AI Shakes Up Indian IT: Why TCS & Infosys Struggle While Niche Firms Thrive

India’s IT giants like TCS and Infosys face restructuring pain as AI erodes traditional cost advantages, while niche firms such as RateGain, Tata Technologies, Coforge, and Persistent Systems thrive by building AI capabilities early. Market expert Sudip Bandyopadhyay warns of further valuation corrections but highlights opportunities in midcap and smallcap IT companies focused on travel and EV sectors. Jobs will evolve rather than vanish, echoing past waves of technological disruption.

AI Shakes Up Indian IT: Why TCS & Infosys Struggle While Niche Firms Thrive

India’s largest IT companies are grappling with the disruptive force of artificial intelligence, while specialized midcap and smallcap players are surging ahead. Market expert Sudip Bandyopadhyay warns that giants like TCS and Infosys have been slow to lead the AI revolution, leaving room for niche firms in sectors like travel and electric vehicles to capture growth.

The Harsh Reality for Indian IT Leaders

Bandyopadhyay candidly admitted that frontline IT firms have “missed the bus” on AI. Without proprietary tools, they rely on third-party solutions, eroding the cost-arbitrage advantage that sustained their margins for decades.

Painful Transition for TCS and Infosys

Despite confidence in their ability to adapt, restructuring will be difficult.
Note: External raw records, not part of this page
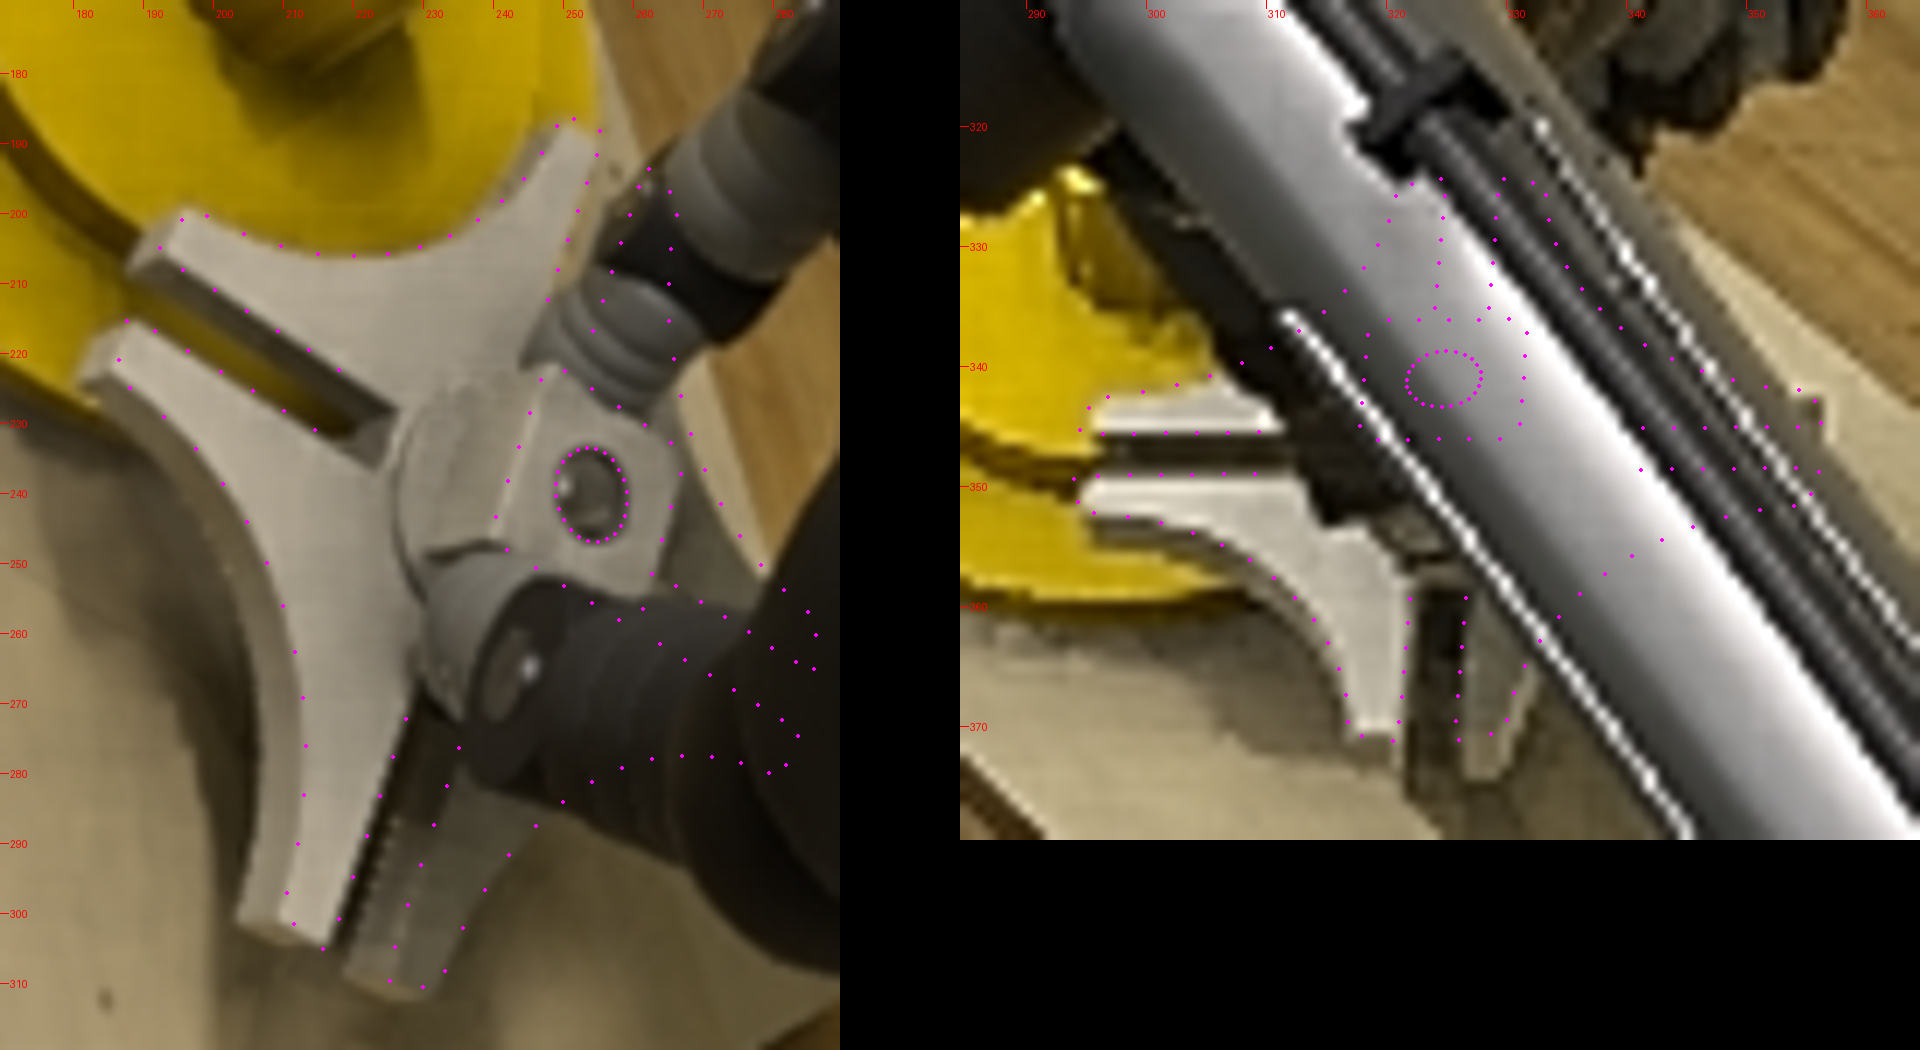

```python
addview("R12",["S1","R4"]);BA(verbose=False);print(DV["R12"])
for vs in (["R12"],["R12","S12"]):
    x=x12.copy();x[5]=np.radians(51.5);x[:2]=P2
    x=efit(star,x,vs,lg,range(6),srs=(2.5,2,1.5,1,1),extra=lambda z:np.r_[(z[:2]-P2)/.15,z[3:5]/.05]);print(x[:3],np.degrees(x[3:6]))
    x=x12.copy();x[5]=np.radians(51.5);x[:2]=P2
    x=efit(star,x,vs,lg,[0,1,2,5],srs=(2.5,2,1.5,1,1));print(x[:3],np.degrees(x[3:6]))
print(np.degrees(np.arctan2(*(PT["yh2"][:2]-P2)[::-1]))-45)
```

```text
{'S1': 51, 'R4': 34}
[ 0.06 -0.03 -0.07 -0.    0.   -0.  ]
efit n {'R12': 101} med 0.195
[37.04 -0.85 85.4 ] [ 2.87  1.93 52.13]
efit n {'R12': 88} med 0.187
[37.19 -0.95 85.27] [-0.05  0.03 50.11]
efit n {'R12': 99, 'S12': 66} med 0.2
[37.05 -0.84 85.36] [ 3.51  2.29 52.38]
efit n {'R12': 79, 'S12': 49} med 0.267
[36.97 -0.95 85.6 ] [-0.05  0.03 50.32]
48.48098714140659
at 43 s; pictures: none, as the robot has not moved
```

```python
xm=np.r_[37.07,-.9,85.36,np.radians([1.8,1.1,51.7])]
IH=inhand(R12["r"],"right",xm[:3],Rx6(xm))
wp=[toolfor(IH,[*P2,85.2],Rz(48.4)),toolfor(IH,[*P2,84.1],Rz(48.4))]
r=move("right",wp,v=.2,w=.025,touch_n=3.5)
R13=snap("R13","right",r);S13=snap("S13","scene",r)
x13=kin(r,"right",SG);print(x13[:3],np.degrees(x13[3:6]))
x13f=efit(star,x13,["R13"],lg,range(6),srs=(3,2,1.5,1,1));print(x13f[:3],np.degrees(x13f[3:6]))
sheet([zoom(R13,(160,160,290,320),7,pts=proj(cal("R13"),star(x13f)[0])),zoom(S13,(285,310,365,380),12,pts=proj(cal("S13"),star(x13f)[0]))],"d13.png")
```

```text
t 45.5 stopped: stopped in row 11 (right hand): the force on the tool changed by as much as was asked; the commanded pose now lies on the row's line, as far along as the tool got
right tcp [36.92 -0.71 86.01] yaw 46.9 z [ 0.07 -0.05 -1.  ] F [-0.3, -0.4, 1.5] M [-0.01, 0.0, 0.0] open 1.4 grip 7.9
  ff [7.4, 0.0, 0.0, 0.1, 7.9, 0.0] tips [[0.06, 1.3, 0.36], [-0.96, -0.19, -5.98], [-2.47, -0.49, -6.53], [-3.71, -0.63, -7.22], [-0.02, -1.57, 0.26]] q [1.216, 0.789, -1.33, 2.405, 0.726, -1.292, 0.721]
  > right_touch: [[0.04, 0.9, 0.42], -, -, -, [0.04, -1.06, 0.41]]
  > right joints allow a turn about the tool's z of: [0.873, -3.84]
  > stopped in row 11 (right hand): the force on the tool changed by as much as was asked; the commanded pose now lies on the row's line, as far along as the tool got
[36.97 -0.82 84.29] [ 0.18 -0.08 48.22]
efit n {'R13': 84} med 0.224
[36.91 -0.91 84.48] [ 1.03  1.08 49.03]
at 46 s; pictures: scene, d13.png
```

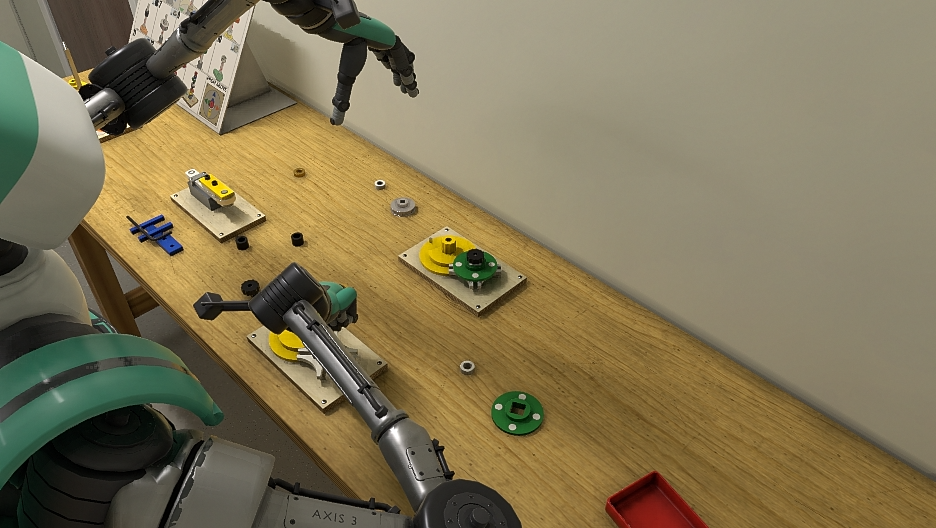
TCS recently cut 20,000–30,000 jobs, while simultaneously investing billions in AI and cloud infrastructure. Roles are shifting from routine outsourcing tasks to advanced technology services, mirroring global trends at companies like Amazon.

Valuations Under Pressure

Bandyopadhyay cautions that IT sector valuations remain inflated. Margins, delivery models, and performance will face stress, leading to further corrections. While dividends and buybacks provide some cushion, outsized returns from large-cap IT firms appear unlikely in the near future.

Niche IT Specialists Seize the Opportunity

Specialized firms are thriving by focusing on high-growth verticals:

  • RateGain Technologies in travel and hospitality tech, leveraging AI for competitive advantage.

  • Tata Technologies in automotive engineering, supporting the EV transition.

  • Coforge and Persistent Systems, carving out strong positions in targeted verticals insulated from margin compression.

These companies built AI capabilities early, giving them a decisive edge over generalist IT giants.

The New IT Investment Playbook

Investors are advised to shift focus from large-cap stalwarts to midcap and smallcap IT firms with concentrated business models and proven AI strategies. Sector-wide diversification may underperform compared to selective bets on specialized winners.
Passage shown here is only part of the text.